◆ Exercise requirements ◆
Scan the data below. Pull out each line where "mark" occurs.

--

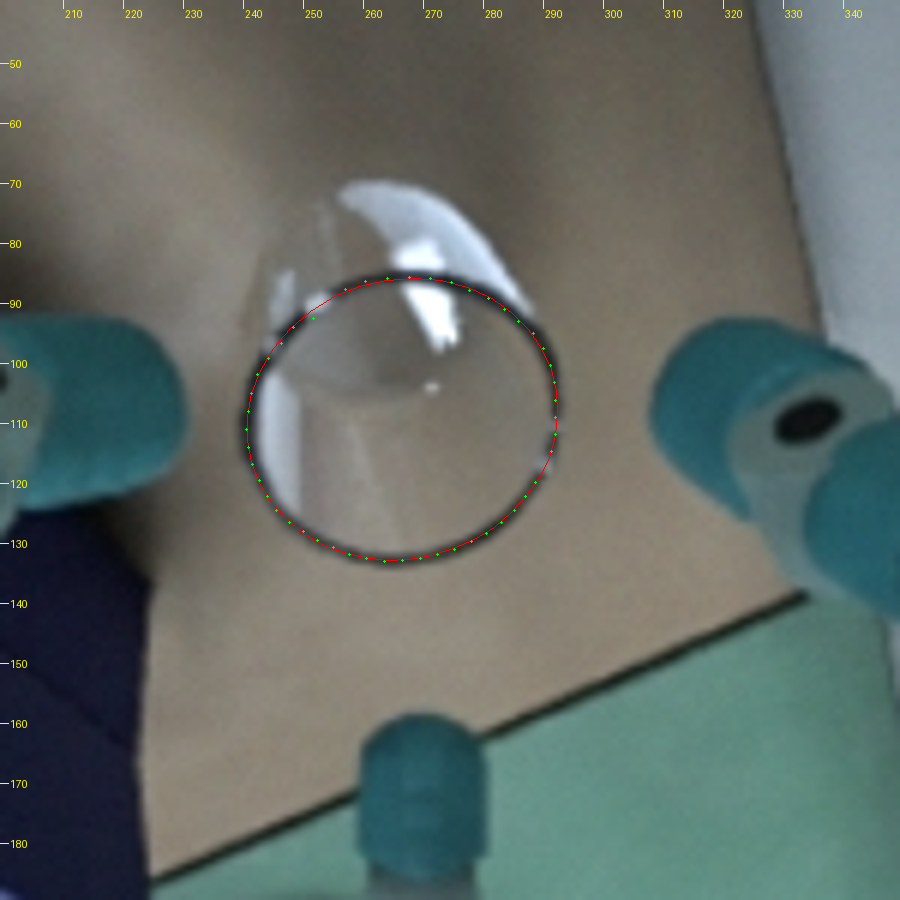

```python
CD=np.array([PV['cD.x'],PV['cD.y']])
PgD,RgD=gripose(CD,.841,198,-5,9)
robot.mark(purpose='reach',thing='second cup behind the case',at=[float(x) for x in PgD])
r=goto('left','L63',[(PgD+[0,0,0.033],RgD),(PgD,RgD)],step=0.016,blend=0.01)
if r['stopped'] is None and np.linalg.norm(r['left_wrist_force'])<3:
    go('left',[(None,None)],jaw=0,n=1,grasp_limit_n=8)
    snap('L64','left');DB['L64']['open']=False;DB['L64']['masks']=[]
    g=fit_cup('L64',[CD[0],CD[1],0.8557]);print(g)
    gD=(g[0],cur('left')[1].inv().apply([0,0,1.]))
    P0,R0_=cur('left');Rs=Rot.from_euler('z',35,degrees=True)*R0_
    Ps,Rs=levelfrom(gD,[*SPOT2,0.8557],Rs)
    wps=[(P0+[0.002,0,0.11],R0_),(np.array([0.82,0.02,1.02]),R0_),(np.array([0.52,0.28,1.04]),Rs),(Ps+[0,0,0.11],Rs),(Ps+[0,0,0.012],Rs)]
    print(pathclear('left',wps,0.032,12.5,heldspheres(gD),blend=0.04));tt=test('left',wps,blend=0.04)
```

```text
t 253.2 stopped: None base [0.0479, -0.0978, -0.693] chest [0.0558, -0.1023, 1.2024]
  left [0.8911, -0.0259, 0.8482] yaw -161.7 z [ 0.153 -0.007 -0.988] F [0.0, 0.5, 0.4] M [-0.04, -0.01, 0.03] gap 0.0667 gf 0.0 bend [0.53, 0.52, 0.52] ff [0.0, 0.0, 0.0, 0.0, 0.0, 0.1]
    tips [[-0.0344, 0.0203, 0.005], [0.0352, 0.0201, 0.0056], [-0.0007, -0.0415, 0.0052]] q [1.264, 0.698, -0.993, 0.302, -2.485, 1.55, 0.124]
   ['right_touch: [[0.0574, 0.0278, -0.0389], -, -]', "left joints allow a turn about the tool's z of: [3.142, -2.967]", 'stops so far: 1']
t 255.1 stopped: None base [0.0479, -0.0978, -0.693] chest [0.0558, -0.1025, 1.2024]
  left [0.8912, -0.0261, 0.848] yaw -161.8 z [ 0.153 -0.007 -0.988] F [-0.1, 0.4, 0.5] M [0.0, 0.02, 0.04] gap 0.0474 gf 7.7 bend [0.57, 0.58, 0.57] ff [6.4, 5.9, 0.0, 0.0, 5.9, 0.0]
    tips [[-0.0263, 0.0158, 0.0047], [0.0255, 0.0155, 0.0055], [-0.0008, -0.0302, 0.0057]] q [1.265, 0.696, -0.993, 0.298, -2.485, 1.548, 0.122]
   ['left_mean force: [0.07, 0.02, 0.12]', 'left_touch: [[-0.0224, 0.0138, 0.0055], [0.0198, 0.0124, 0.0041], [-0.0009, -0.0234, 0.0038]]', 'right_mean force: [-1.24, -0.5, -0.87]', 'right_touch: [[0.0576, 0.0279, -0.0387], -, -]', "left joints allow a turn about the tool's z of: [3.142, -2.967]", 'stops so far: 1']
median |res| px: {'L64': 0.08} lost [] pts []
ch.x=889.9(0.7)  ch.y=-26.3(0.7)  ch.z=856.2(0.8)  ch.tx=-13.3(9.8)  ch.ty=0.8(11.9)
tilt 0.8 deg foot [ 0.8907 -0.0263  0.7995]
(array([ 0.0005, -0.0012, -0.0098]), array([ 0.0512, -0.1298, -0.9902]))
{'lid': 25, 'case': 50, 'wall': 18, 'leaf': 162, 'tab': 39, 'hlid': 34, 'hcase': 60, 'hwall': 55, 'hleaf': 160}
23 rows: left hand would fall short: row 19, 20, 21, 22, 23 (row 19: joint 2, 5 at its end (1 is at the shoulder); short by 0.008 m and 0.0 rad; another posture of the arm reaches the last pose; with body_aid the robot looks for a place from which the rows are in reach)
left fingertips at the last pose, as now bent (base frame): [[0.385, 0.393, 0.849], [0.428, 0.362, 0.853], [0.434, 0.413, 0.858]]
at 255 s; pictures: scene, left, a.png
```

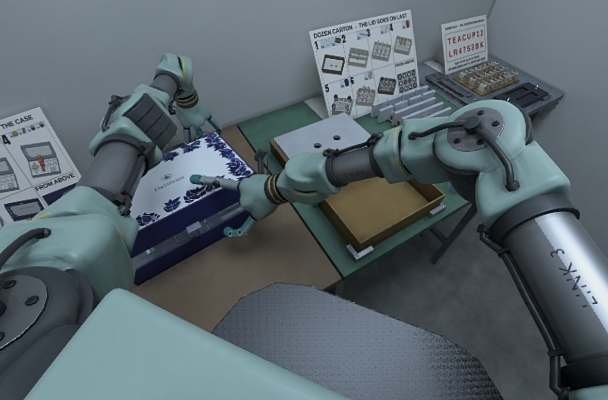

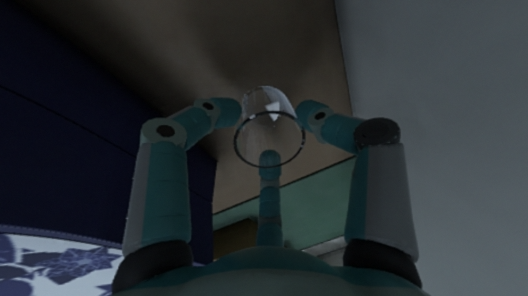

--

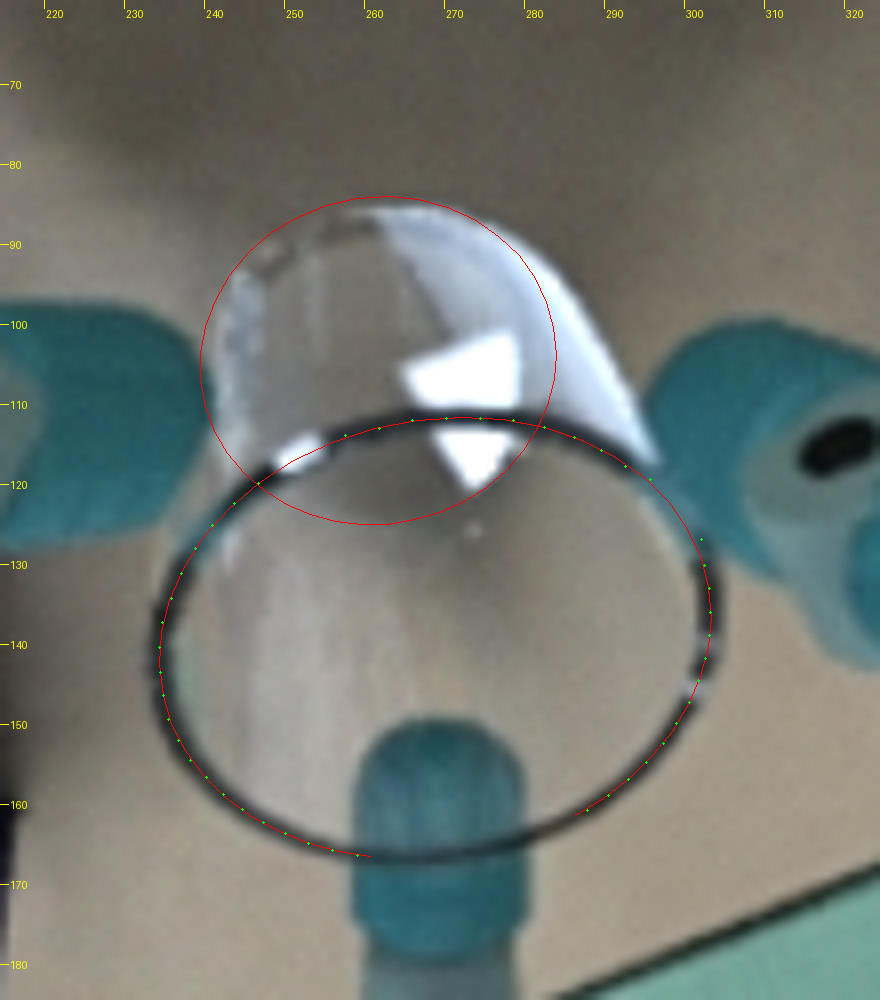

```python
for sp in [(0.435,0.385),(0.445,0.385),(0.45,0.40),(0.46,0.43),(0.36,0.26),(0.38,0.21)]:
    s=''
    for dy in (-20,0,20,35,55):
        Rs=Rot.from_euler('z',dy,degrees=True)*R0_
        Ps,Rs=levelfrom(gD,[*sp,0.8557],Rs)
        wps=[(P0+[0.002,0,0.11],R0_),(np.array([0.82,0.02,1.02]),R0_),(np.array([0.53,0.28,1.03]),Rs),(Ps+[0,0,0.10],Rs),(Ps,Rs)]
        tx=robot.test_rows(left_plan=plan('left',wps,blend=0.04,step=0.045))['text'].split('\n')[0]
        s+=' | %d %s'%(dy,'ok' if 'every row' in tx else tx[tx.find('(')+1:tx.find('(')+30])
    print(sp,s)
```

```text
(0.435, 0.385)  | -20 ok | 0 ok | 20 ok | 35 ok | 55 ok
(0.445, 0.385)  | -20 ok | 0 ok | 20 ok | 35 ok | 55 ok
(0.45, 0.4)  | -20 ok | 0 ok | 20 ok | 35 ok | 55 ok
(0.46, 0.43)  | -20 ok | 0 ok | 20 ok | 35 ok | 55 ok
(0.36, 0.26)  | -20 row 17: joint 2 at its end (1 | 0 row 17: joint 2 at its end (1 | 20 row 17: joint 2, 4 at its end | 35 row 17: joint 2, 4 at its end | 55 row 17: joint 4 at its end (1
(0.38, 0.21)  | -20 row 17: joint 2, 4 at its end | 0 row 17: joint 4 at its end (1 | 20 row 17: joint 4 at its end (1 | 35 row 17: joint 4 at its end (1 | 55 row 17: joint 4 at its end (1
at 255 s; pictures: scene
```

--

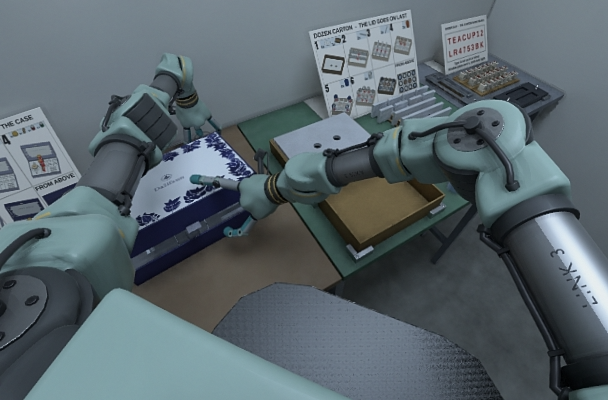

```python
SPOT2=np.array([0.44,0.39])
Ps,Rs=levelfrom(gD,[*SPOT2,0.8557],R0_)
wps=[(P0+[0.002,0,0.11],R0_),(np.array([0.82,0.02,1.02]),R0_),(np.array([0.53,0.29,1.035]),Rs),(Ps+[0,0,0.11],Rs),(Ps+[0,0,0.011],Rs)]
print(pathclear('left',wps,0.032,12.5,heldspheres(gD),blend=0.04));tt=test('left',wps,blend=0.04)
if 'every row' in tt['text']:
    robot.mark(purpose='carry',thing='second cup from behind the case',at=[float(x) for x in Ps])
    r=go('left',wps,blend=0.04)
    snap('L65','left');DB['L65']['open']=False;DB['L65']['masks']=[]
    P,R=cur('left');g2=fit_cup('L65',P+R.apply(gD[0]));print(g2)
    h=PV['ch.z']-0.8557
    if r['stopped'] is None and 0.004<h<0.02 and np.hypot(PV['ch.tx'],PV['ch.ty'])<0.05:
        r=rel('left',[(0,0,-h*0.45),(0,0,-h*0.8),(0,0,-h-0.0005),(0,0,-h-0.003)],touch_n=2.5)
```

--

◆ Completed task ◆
robot.mark(purpose='reach',thing='second cup behind the case',at=[float(x) for x in PgD])
    robot.mark(purpose='carry',thing='second cup from behind the case',at=[float(x) for x in Ps])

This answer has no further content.